The effects of the two antitumor drugs vinblastine and 5-fluorouracil on the growth of the human tumor cell lines U-118 MG (glioma) and HTh-7 (thyroid cancer) were analyzed. The cells were cultured both as monolayers and as multicellular spheroids and exposed to vinblastine (0.1, 1.0, or 10 micrograms/ml) or 5-fluorouracil (10, 100, or 1000 micrograms/ml) for 15 min, 2 hr, or 24 hr. The drugs induced growth delays of the monolayers and delays in the outgrowth of cells from spheroids which were placed on cell-adhesive surfaces. Cell cultures exposed to sublethal drug doses showed a dose-dependent lag period followed by regrowth at normal growth rates. In all cases with vinblastine exposures, the spheroids seemed more resistant to the drug treatments than did the monolayer cultures.
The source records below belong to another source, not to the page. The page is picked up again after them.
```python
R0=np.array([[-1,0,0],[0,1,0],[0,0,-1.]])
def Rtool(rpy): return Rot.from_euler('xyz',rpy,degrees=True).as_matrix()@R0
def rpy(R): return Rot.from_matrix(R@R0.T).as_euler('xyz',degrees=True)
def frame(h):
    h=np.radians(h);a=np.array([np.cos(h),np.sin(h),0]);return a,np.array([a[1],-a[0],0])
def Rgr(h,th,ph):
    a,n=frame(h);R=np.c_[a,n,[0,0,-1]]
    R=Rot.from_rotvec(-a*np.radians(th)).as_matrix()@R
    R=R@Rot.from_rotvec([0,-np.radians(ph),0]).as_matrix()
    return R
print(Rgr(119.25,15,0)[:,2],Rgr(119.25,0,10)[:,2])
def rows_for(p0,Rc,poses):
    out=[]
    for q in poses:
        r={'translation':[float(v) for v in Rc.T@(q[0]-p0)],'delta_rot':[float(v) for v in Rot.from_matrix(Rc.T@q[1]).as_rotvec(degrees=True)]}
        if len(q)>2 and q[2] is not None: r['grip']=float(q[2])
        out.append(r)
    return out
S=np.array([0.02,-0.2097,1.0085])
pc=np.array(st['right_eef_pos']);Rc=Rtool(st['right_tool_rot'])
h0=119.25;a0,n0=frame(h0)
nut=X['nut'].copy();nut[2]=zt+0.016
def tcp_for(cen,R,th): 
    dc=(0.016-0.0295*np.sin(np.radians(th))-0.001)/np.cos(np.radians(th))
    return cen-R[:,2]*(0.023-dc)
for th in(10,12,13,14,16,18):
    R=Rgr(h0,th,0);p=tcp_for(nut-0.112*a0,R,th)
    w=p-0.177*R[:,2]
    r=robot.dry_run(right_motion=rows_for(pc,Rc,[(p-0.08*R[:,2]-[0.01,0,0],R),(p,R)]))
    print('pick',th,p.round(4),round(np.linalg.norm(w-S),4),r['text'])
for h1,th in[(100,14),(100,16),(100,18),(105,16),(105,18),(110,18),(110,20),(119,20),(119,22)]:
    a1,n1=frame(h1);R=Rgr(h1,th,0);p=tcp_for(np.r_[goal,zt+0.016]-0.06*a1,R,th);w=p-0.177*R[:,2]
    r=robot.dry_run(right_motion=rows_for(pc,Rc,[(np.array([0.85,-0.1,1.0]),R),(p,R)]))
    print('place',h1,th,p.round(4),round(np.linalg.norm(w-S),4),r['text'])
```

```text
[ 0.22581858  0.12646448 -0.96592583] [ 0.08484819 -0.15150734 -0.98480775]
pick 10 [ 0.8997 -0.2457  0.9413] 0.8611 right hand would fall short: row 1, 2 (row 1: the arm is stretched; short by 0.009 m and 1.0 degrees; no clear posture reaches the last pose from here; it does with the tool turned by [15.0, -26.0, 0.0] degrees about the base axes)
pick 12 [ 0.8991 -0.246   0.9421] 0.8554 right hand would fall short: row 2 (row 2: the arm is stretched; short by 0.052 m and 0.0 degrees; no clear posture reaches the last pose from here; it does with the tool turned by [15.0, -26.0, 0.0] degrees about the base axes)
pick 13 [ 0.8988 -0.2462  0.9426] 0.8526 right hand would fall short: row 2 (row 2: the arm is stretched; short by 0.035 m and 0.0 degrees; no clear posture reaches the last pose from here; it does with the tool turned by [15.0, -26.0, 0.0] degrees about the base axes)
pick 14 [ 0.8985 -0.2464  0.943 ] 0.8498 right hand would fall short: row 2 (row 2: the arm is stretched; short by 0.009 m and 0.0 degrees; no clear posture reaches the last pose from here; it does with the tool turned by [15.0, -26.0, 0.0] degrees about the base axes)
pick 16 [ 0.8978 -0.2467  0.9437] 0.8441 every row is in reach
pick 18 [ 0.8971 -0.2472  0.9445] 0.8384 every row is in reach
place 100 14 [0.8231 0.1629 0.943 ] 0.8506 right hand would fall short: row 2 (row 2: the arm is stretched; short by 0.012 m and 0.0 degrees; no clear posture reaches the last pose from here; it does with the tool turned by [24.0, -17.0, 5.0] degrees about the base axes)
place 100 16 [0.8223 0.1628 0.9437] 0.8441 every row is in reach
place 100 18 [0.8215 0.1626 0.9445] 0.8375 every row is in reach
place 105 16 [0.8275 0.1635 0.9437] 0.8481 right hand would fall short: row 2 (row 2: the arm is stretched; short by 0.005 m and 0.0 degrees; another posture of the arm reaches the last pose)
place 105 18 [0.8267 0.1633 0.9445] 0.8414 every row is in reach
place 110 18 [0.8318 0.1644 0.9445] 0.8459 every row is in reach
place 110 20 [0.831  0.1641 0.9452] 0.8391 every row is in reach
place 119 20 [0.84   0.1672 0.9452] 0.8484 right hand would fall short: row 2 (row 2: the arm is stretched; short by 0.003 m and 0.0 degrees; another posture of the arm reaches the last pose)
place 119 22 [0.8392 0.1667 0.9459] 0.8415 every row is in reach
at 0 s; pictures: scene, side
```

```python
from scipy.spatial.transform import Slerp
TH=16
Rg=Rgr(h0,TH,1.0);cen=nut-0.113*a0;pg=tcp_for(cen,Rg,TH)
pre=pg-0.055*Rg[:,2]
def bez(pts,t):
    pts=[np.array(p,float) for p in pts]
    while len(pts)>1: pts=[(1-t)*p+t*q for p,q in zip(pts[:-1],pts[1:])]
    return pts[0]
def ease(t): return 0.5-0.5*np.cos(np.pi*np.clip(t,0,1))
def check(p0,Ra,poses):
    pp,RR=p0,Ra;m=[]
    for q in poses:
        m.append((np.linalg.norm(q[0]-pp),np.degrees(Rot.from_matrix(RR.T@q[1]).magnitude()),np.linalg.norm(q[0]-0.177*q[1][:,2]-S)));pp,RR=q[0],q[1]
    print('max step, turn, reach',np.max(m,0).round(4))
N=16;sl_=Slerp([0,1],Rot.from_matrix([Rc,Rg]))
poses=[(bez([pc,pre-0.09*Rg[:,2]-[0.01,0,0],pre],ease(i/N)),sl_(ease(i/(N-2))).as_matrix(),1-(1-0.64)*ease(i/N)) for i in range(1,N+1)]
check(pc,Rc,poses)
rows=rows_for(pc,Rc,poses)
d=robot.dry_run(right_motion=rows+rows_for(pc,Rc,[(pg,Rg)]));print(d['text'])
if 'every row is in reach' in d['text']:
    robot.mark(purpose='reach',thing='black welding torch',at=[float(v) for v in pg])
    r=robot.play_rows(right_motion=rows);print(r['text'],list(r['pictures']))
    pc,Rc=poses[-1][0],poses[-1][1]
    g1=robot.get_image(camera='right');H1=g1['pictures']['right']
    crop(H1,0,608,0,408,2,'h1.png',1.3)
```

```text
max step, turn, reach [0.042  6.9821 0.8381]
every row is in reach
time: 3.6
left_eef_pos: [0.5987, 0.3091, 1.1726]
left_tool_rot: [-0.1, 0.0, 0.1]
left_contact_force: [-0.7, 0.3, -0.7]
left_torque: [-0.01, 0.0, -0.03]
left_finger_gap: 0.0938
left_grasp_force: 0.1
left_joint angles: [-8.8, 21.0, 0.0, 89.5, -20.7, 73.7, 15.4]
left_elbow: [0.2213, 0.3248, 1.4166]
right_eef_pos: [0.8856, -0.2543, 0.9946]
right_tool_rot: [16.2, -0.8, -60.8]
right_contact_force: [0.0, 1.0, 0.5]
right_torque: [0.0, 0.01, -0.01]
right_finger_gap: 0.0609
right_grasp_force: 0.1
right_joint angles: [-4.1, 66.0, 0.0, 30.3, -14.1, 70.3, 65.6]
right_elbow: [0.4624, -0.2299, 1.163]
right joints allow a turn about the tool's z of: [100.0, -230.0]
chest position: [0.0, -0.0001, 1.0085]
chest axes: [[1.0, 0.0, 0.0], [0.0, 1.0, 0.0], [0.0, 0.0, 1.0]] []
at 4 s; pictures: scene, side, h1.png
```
Much smaller differences were obtained after treatments with 5-fluorouracil. The three-dimensional arrangement of cells in spheroids giving rise to, e.g., nutrient and proliferation gradients may, to some extent, be responsible for the increased resistance. The spheroids were especially resistant to short treatments with vinblastine. This was probably due to penetration barriers.[1]References
- Effects of vinblastine and 5-fluorouracil on human glioma and thyroid cancer cell monolayers and spheroids. Nederman, T. Cancer Res. (1984) [Pubmed]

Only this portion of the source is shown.